High-Resolution Glacier Inventory Update for the Bhagirathi Basin (NW Himalaya) Using Integrated Optical and SAR Coherence Analysis

Accurate monitoring of glacier extent at high spatial resolution is essential for understanding cryospheric responses to climate change, particularly in sensitive and data-sparse regions such as the Indian Himalaya. In this study, we present an updated glacier inventory for the Bhagirathi basin in the NW Himalaya using an open-source, reproducible workflow that integrates optical and Synthetic Aperture Radar (SAR) observations. The Randolph Glacier Inventory (RGI v7, ~2000) was used as the baseline dataset. Although RGI has enabled global-scale glacier assessments, its application in the Bhagirathi basin reveals spatial inaccuracies, particularly along ice divides and within debris-covered glacier zones, largely due to resolution limitations. These shortcomings were systematically addressed using high-resolution LISS-IV imagery (5.8 m) from Resourcesat-2/2A, allowing precise manual refinement of clean-ice margins and narrow glacier tongues. To improve delineation of debris-covered glaciers, we incorporated Sentinel-1A/B Single Look Complex (SLC) data from ascending and descending passes to generate interferometric coherence maps using open-source InSAR processing routines.

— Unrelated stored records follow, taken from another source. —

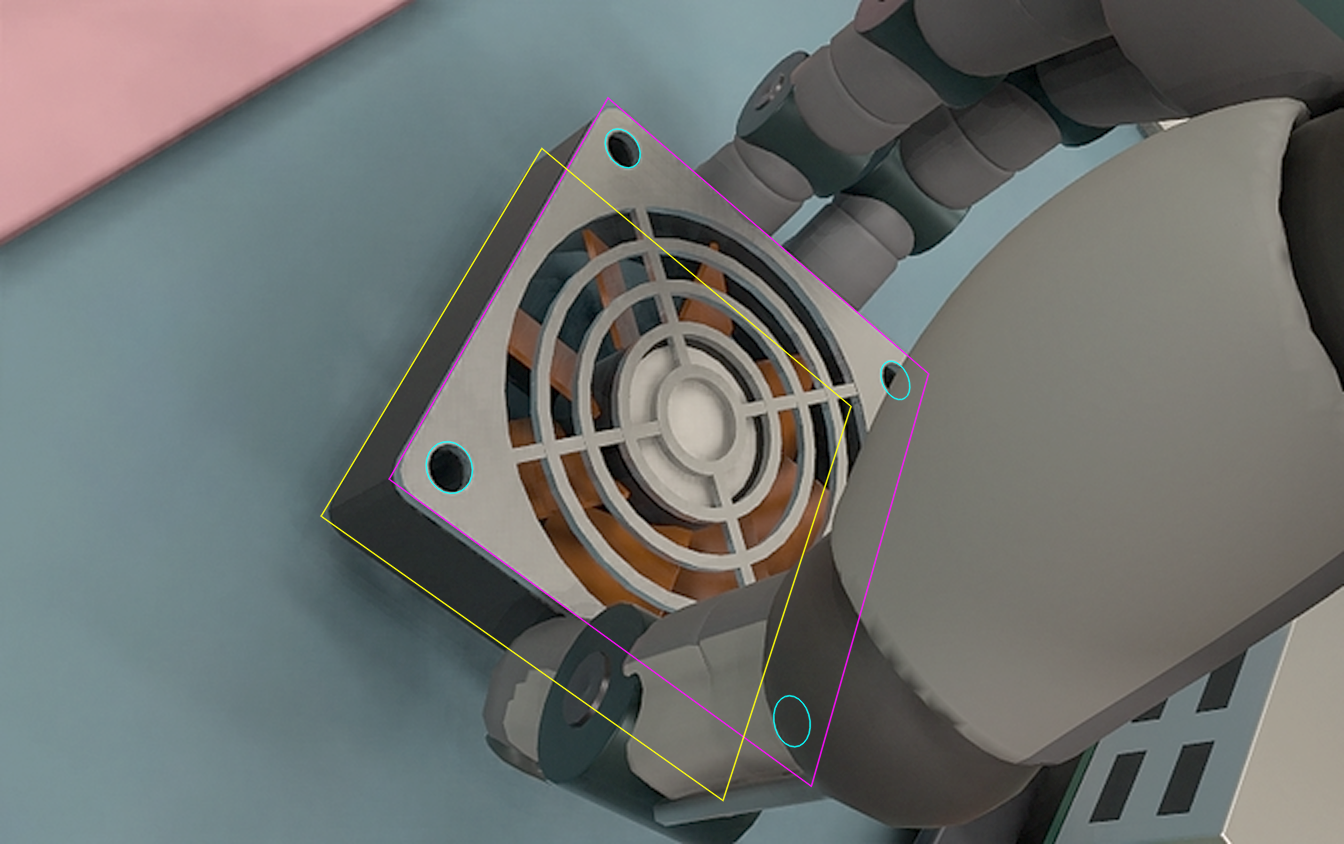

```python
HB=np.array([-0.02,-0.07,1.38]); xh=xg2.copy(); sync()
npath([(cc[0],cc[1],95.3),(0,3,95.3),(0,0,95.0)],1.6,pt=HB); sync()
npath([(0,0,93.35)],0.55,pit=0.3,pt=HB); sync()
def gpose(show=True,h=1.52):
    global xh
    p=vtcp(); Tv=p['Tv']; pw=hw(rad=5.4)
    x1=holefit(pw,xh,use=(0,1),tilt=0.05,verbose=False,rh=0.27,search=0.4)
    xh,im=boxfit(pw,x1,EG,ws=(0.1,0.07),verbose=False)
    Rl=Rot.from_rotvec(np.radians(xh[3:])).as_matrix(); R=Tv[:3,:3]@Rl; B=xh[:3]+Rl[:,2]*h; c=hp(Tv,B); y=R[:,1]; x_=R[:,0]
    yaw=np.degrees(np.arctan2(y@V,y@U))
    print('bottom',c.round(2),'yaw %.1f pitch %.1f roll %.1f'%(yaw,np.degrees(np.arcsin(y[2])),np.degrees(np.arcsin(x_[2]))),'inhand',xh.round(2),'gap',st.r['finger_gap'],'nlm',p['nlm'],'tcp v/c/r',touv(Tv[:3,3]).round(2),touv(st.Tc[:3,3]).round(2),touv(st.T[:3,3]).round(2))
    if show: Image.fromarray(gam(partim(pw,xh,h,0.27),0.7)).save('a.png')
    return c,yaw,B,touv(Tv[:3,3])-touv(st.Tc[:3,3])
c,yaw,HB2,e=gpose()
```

SAR coherence, sensitive to surface motion and temporal change, proved effective in identifying actively flowing glacier ice beneath debris and in shaded terrain. Integration of coherence information with optical data significantly reduced misclassification associated with seasonal snow, surface debris, and shadow effects. The RGI baseline contained 124 glacier polygons within the Bhagirathi basin. Following detailed boundary correction and flow-divide refinement, the updated inventory identifies 103 distinct glaciers, reflecting the merging of previously mis-segmented units. The revised total glacierized area is 397.62 km², exceeding the RGI estimate due to improved detection of debris-covered ice. The updated inventory provides a robust baseline for multi-temporal glacier change analysis and demonstrates the potential of SAR-supported, high-resolution approaches for next-generation glacier inventories in the Himalaya and beyond.